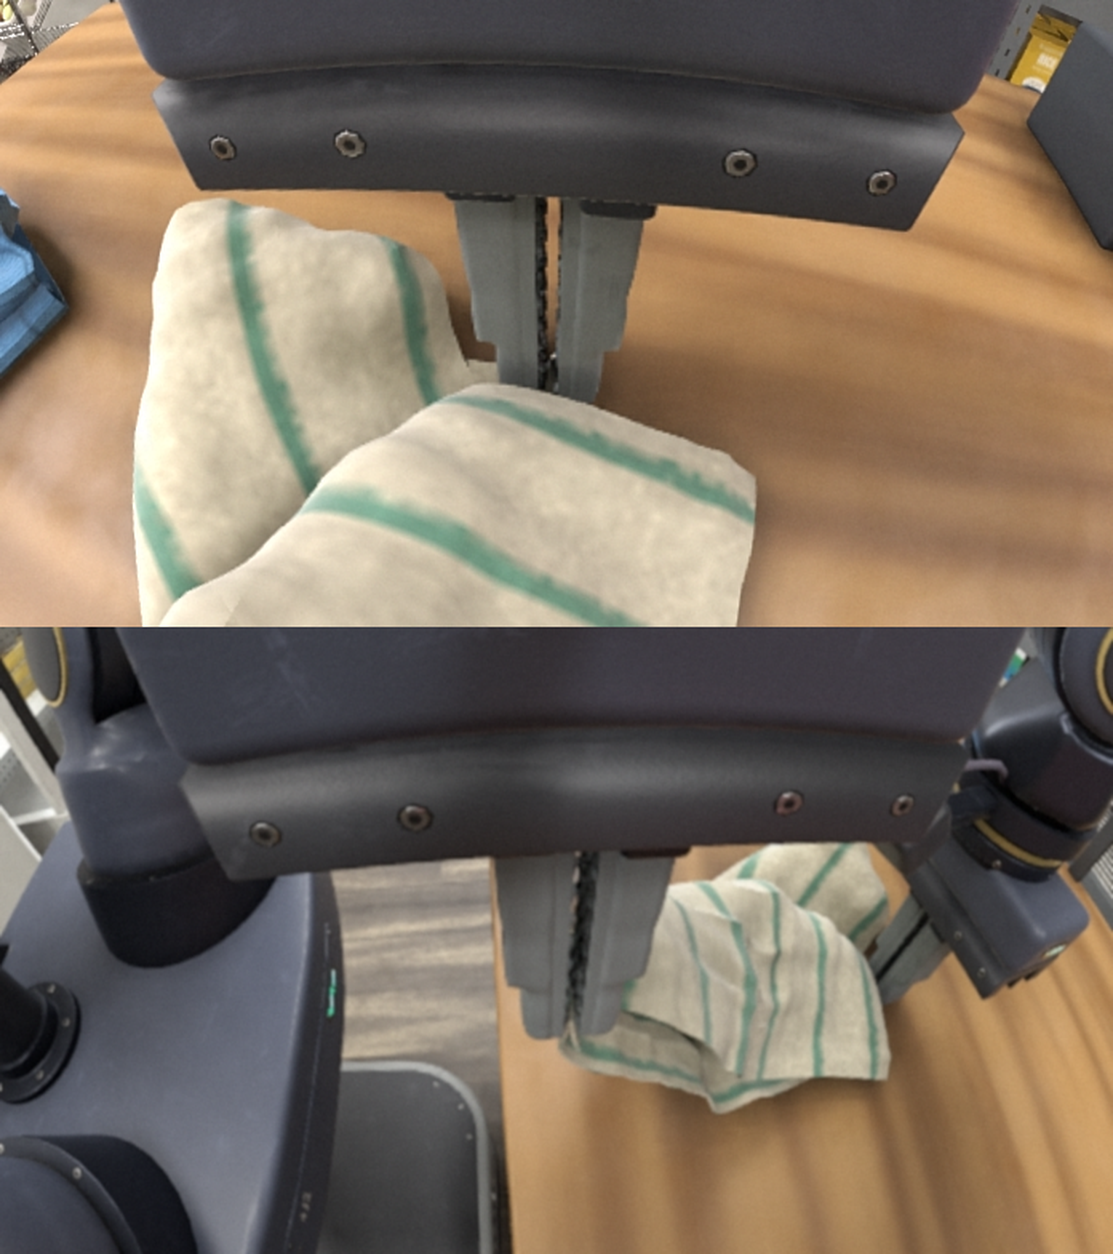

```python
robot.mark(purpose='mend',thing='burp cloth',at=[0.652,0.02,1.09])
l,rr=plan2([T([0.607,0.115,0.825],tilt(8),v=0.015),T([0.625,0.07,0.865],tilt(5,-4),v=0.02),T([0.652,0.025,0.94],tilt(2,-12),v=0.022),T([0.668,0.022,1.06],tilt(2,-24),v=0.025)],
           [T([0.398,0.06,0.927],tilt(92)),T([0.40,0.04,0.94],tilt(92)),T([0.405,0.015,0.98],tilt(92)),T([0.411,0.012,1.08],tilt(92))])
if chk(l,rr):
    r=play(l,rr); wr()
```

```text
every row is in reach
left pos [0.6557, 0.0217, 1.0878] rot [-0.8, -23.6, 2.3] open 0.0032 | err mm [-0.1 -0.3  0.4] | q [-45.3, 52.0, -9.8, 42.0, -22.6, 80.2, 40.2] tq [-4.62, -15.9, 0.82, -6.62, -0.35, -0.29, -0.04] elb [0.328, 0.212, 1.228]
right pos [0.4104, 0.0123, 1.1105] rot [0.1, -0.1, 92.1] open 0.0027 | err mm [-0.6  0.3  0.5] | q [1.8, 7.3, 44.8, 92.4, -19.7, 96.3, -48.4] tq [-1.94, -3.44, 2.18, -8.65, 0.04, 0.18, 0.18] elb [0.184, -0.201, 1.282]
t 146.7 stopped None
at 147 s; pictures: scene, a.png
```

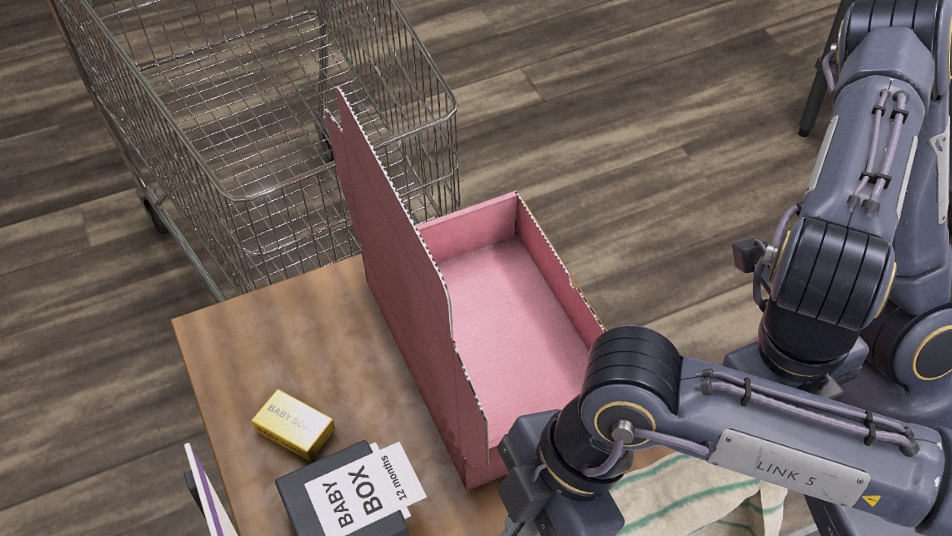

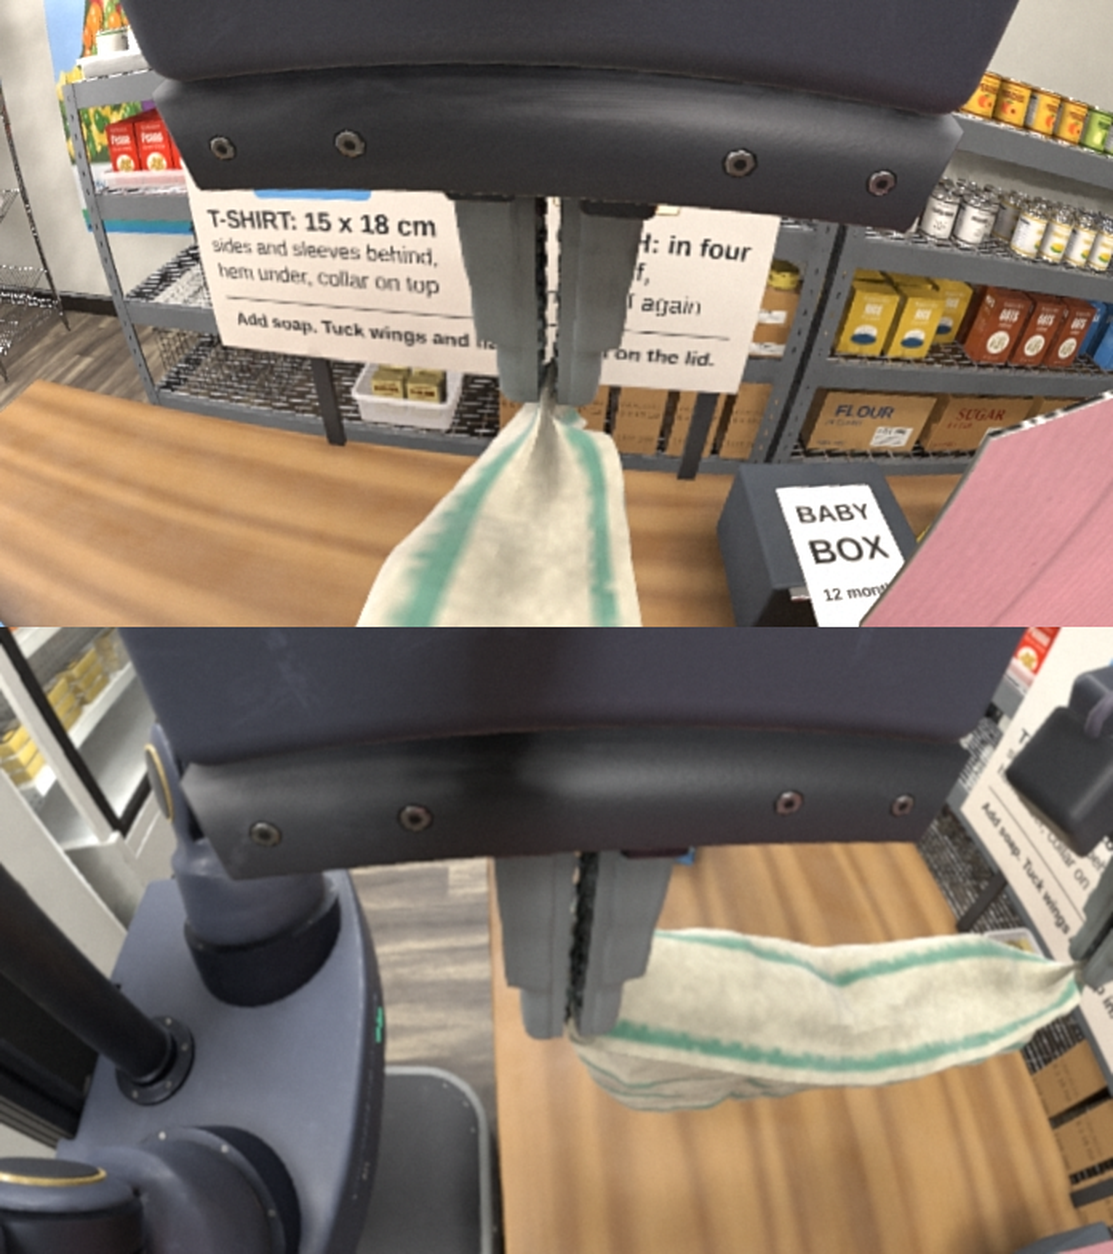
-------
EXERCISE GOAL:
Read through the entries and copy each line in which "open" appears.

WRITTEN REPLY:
left pos [0.6557, 0.0217, 1.0878] rot [-0.8, -23.6, 2.3] open 0.0032 | err mm [-0.1 -0.3  0.4] | q [-45.3, 52.0, -9.8, 42.0, -22.6, 80.2, 40.2] tq [-4.62, -15.9, 0.82, -6.62, -0.35, -0.29, -0.04] elb [0.328, 0.212, 1.228]
right pos [0.4104, 0.0123, 1.1105] rot [0.1, -0.1, 92.1] open 0.0027 | err mm [-0.6  0.3  0.5] | q [1.8, 7.3, 44.8, 92.4, -19.7, 96.3, -48.4] tq [-1.94, -3.44, 2.18, -8.65, 0.04, 0.18, 0.18] elb [0.184, -0.201, 1.282]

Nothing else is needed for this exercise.